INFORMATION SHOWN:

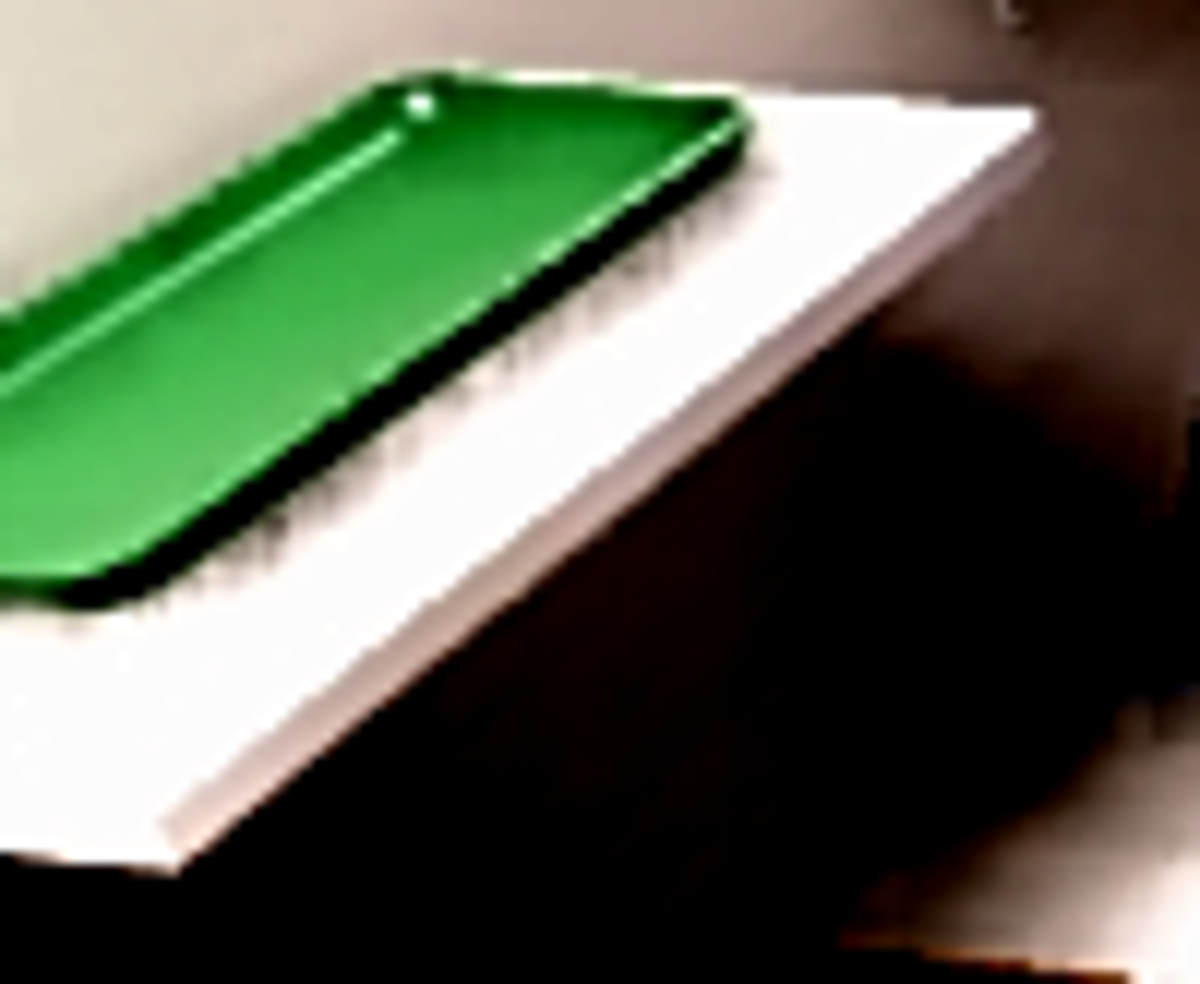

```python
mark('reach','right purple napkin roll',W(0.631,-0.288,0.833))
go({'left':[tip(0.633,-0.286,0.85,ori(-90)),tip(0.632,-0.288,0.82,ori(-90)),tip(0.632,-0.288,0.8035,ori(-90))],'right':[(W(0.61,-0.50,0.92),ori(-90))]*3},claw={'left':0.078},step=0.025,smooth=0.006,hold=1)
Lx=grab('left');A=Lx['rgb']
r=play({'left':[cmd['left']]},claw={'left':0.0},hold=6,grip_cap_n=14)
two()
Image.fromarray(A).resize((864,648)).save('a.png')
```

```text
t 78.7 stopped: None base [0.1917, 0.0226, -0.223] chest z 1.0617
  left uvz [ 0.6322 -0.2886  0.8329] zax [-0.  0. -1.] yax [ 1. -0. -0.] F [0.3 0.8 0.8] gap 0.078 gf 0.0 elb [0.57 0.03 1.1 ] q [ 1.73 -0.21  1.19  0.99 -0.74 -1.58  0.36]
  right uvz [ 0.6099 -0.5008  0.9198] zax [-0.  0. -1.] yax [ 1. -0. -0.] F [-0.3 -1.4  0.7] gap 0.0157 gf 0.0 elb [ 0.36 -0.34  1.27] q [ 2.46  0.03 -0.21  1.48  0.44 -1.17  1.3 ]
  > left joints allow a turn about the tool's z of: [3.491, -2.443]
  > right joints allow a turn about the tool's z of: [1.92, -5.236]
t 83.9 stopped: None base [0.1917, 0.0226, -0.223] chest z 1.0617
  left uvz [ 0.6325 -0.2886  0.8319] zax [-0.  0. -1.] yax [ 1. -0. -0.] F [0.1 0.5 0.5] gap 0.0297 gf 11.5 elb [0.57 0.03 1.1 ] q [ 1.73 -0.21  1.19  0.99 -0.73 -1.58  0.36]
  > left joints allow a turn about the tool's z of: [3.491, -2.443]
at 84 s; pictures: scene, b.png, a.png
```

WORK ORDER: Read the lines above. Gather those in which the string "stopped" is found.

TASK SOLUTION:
t 78.7 stopped: None base [0.1917, 0.0226, -0.223] chest z 1.0617
t 83.9 stopped: None base [0.1917, 0.0226, -0.223] chest z 1.0617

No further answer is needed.